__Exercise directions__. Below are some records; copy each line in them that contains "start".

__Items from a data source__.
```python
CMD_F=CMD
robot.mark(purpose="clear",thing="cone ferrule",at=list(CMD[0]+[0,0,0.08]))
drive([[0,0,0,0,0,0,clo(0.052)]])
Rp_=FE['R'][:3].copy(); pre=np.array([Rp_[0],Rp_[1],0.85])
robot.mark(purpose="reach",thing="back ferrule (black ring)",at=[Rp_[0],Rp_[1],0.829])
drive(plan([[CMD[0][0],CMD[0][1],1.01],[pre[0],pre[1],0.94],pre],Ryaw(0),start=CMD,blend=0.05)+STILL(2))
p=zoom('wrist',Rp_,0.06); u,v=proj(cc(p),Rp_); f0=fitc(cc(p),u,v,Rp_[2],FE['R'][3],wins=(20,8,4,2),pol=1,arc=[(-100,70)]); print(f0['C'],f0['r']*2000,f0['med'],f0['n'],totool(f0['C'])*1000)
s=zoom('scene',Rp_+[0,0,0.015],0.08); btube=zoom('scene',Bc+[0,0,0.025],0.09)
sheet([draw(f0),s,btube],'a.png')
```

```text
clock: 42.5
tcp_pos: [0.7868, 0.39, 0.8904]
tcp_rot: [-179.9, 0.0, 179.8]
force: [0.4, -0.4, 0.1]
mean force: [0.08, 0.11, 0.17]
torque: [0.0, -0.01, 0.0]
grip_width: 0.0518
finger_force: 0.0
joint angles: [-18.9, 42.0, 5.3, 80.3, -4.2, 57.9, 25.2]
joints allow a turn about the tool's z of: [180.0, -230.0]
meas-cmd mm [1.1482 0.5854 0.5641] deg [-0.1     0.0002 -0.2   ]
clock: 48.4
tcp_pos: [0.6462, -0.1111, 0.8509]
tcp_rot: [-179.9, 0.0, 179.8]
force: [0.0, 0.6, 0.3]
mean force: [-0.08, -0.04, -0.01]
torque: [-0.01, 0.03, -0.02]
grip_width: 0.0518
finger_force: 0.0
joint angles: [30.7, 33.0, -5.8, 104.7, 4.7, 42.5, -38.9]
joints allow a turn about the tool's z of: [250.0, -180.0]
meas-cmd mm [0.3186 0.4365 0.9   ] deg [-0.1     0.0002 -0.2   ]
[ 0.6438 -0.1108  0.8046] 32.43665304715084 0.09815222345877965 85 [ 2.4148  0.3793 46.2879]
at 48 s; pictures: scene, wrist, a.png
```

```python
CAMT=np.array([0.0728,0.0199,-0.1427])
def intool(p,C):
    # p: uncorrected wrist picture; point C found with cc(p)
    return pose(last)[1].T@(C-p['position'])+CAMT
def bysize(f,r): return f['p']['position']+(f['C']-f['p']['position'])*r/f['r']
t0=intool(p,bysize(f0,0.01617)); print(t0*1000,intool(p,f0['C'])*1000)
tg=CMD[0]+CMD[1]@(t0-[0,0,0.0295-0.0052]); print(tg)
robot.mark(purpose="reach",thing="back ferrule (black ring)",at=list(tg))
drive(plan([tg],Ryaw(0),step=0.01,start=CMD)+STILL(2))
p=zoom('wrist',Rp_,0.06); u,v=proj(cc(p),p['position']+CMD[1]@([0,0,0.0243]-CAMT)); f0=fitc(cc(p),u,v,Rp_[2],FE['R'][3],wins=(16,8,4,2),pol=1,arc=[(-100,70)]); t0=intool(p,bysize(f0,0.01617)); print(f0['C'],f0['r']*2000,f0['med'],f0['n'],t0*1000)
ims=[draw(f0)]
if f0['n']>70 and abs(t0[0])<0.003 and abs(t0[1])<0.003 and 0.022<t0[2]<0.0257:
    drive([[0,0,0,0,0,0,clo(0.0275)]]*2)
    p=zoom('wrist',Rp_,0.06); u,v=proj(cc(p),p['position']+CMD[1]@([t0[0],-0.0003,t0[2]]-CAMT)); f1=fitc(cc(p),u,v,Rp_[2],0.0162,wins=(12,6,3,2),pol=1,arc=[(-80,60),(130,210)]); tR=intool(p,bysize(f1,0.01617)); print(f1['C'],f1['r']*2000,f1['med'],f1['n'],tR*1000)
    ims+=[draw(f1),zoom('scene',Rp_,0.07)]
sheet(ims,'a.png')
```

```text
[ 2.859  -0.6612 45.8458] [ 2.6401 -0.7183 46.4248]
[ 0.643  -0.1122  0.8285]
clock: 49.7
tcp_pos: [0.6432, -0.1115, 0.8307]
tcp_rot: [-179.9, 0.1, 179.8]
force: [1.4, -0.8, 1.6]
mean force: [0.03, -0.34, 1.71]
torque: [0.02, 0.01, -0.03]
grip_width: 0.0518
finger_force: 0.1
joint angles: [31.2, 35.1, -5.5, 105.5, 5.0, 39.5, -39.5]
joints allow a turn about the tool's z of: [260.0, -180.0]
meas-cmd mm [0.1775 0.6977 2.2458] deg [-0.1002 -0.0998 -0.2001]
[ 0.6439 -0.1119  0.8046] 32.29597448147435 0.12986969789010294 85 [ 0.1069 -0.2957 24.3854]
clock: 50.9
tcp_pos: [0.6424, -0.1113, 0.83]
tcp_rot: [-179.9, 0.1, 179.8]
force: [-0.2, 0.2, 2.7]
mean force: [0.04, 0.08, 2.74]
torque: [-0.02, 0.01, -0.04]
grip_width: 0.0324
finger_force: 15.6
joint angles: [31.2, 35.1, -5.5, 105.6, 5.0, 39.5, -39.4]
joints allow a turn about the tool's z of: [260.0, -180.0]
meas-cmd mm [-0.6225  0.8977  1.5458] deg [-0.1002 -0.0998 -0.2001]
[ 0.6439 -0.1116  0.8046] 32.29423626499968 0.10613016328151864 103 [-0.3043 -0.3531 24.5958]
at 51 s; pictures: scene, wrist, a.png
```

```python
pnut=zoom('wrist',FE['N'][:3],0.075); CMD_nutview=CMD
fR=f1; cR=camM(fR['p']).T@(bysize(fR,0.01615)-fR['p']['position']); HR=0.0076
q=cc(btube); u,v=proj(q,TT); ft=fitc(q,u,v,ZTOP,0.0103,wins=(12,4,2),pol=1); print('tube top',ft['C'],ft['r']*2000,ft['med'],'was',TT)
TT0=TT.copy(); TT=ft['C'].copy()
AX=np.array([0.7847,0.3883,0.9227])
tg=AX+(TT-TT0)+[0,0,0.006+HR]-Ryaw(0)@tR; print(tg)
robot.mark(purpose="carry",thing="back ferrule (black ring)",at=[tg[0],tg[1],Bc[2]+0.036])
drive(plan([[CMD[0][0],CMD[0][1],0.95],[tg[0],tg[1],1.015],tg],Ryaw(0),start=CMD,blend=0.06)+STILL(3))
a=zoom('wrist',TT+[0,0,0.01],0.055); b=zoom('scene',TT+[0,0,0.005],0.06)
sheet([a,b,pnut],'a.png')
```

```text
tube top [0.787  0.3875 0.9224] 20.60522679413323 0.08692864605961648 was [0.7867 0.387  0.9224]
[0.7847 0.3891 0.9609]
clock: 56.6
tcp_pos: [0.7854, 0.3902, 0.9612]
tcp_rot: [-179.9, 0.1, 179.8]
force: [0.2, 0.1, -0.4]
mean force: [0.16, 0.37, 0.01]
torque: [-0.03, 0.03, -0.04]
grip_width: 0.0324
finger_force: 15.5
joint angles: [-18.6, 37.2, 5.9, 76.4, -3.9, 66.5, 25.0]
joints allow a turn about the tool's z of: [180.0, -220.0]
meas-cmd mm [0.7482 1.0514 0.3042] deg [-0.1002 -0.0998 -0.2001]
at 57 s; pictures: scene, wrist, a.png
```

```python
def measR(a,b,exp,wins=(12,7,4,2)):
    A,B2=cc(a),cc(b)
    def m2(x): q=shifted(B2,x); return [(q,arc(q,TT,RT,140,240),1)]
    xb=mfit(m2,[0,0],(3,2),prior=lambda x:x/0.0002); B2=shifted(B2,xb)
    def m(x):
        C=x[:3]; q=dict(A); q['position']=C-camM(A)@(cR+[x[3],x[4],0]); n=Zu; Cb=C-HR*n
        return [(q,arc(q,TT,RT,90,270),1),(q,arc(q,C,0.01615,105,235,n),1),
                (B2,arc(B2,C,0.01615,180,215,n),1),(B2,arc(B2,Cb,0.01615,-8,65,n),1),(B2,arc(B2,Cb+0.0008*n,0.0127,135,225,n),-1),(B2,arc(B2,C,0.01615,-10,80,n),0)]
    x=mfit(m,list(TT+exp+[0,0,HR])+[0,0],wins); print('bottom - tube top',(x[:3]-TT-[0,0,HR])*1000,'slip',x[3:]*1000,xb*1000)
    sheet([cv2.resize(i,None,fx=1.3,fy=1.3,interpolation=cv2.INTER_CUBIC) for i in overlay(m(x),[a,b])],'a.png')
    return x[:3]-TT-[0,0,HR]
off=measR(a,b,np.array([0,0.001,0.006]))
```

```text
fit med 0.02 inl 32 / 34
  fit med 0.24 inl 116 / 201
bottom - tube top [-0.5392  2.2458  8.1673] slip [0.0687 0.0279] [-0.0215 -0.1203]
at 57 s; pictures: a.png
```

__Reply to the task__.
drive(plan([[CMD[0][0],CMD[0][1],1.01],[pre[0],pre[1],0.94],pre],Ryaw(0),start=CMD,blend=0.05)+STILL(2))
drive(plan([tg],Ryaw(0),step=0.01,start=CMD)+STILL(2))
drive(plan([[CMD[0][0],CMD[0][1],0.95],[tg[0],tg[1],1.015],tg],Ryaw(0),start=CMD,blend=0.06)+STILL(3))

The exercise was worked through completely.